Ma… Tuhan itu Siapa?

Fakta I: Anak-anak di usia tertentu tidak merasa nyaman dengan abstraksi yang tak mudah dipahami.

Fakta II: Rasa takjub yang muncul sebagai bentuk respon terhadap kemegahan alam adalah salah satu bentuk pengalaman spiritual yang dapat dialami anak-anak

Kepolosan anak-anak terkadang sanggup membuat kita terheran-heran atau bahkan kehilangan kata-kata. Dari mulut mungil mereka kerap muncul pertanyaan yang tak terduga. Apa jawaban Anda ketika mereka bertanya tentang Tuhan?

Anak dapat diibaratkan seperti filsuf kecil yang penuh rasa ingin tahu dan haus jawaban. Pertanyaannya terkadang sulit dijawab dengan cepat dan ringkas. Sebelum Anda mencoba menjawab pertanyaan anak, pikirkan dulu jawaban Anda karena kemampuan abstraksi anak masih rendah.

Anak-anak di usia tertentu tidak merasa nyaman dengan abstraksi yang tak mudah dipahami.

Begitu kata Harold S. Kushner dalam bukunya yang berjudul When Children Ask About God. Ia menyebutkan bahwa pikiran anak-anak haus akan sesuatu yang nyata, konkrit, jelas. Mereka akan menerjemahkan abstraksi tersebut ke dalam sesuatu yang lebih mudah dicerna.

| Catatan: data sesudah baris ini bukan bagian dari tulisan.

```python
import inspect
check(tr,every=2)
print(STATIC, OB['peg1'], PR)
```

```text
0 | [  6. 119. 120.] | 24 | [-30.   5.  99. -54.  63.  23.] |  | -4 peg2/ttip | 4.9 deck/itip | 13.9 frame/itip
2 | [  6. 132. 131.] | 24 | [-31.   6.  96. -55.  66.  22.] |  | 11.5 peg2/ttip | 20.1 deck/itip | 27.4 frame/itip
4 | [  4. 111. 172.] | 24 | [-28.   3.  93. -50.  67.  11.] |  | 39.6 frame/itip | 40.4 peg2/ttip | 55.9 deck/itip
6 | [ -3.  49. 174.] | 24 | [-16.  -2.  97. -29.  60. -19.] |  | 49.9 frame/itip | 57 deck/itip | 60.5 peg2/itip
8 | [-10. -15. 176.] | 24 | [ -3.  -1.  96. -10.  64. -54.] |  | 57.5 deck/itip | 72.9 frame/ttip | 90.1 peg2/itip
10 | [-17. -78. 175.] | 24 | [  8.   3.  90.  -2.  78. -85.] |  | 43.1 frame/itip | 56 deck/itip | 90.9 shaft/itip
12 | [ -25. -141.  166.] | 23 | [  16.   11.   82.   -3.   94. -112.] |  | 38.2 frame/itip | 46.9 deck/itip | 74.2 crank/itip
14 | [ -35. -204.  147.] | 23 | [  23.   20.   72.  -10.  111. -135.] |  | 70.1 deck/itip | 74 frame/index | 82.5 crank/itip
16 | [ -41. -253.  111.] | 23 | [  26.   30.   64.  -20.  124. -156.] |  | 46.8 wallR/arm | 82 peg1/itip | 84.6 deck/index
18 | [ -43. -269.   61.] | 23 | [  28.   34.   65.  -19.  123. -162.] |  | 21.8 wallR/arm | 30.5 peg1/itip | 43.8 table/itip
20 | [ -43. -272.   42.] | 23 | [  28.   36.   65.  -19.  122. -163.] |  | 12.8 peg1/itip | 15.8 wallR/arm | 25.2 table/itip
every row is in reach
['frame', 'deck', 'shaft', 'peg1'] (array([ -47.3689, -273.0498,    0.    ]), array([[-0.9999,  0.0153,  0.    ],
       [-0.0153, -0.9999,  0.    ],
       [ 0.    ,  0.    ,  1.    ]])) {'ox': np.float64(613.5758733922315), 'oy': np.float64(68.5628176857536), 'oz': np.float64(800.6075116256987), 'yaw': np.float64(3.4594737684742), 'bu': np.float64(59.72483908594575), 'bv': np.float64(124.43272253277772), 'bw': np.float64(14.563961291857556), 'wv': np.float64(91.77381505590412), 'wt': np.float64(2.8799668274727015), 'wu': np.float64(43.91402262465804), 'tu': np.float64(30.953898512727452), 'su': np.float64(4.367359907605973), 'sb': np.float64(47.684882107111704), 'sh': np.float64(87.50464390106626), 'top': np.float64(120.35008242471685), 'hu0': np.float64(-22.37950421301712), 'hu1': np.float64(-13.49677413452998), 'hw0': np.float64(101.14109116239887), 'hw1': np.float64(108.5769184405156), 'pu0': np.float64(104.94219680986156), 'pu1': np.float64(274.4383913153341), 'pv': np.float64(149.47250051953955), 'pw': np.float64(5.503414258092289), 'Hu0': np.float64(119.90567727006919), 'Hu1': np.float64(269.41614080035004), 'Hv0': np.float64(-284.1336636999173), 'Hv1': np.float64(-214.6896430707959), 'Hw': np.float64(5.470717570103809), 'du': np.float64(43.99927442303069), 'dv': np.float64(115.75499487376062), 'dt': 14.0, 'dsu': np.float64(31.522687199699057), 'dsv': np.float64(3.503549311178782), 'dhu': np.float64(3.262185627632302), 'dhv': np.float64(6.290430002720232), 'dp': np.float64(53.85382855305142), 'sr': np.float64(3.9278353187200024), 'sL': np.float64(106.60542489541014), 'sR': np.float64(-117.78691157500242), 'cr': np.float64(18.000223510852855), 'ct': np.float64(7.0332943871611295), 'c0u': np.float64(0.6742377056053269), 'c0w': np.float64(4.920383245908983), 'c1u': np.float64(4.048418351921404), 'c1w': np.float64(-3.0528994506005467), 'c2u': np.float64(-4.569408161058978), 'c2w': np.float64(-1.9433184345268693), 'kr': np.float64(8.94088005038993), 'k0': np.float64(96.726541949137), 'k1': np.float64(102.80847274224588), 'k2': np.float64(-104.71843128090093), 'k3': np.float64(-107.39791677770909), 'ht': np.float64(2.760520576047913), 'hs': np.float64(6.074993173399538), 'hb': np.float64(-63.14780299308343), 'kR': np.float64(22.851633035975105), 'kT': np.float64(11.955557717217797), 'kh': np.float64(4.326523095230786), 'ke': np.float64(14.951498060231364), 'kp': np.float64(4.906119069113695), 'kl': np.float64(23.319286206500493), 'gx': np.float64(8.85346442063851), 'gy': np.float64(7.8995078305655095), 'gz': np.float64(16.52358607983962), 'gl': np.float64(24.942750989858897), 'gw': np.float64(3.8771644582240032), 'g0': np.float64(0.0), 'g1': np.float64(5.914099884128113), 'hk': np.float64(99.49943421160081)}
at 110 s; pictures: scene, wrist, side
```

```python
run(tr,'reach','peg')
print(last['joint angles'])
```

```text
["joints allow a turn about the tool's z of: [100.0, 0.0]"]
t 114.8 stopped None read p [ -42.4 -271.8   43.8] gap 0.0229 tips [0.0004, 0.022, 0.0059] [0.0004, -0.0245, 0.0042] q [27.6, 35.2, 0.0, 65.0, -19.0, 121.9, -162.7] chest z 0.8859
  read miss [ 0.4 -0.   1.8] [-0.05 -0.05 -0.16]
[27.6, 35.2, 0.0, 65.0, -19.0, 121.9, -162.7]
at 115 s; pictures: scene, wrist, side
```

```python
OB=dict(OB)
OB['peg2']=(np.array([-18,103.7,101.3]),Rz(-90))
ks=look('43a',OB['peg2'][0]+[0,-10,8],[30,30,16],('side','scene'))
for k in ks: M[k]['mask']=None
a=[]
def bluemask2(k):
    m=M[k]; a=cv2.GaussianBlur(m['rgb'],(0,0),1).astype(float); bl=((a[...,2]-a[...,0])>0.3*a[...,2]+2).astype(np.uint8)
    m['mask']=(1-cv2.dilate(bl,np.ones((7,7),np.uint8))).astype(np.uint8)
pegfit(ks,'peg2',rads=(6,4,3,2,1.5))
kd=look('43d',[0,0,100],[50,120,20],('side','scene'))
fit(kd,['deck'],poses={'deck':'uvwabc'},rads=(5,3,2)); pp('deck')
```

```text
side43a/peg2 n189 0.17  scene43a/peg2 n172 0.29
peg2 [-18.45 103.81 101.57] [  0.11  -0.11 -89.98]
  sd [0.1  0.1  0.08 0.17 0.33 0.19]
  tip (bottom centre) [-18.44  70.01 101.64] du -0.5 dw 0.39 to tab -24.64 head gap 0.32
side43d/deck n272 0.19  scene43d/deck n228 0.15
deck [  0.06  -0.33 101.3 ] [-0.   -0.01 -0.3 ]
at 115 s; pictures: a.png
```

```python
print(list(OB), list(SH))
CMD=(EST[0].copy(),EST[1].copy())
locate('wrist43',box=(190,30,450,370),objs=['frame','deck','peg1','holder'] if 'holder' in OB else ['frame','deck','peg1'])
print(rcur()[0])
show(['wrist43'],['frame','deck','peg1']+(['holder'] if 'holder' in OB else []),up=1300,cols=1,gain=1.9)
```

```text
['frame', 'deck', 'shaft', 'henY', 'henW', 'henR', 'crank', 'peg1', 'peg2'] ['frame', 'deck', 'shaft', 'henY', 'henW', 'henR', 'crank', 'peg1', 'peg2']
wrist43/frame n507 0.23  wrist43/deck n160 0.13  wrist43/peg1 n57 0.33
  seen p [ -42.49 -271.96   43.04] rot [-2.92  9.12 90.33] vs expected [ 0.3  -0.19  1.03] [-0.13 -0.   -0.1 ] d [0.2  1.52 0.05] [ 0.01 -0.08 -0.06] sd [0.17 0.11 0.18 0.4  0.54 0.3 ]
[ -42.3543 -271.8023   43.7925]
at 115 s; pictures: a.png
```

Saat Anda menjelaskan sesuatu yang abstrak seperti Tuhan, anak perlu diberi perumpamaan dari pengalaman empiris, yakni berdasarkan hal-hal konkrit yang dialaminya sehari-hari. Sebagai contoh, ketika si kecil bertanya, “Ma, Tuhan itu siapa?” Anda bisa menjawab bahwa Tuhan adalah pencipta alam semesta, termasuk manusia, hewan, dan tumbuh-tumbuhan. Kemudian beri penjelasan lebih lanjut melalui perumpamaan yang sederhana, misalnya, “Mencipta itu berarti membuat sesuatu dari yang tidak ada menjadi ada. Contohnya seperti saat Mama mencampur tepung, gula, dan telur menjadi kue.”

Dalam teorinya mengenai psikologi perkembangan kognitif, Jean Piaget, filsuf sekaligus psikolog perkembangan kelahiran Swiss, menyebutkan bahwa anak usia 2 – 7 tahun sedang berada dalam tahap pra-operasional (pre-operational stage). Pada tahap ini, anak sudah bisa membayangkan wujud benda sekalipun benda tersebut tidak ada di hadapannya. Anak sudah mulai mengerti, bahwa benda yang tidak terlihat bukan berarti tidak ada. Contohnya, ketika bonekanya disembunyikan, si kecil tahu bahwa boneka itu ada, tapi tidak bisa dilihatnya.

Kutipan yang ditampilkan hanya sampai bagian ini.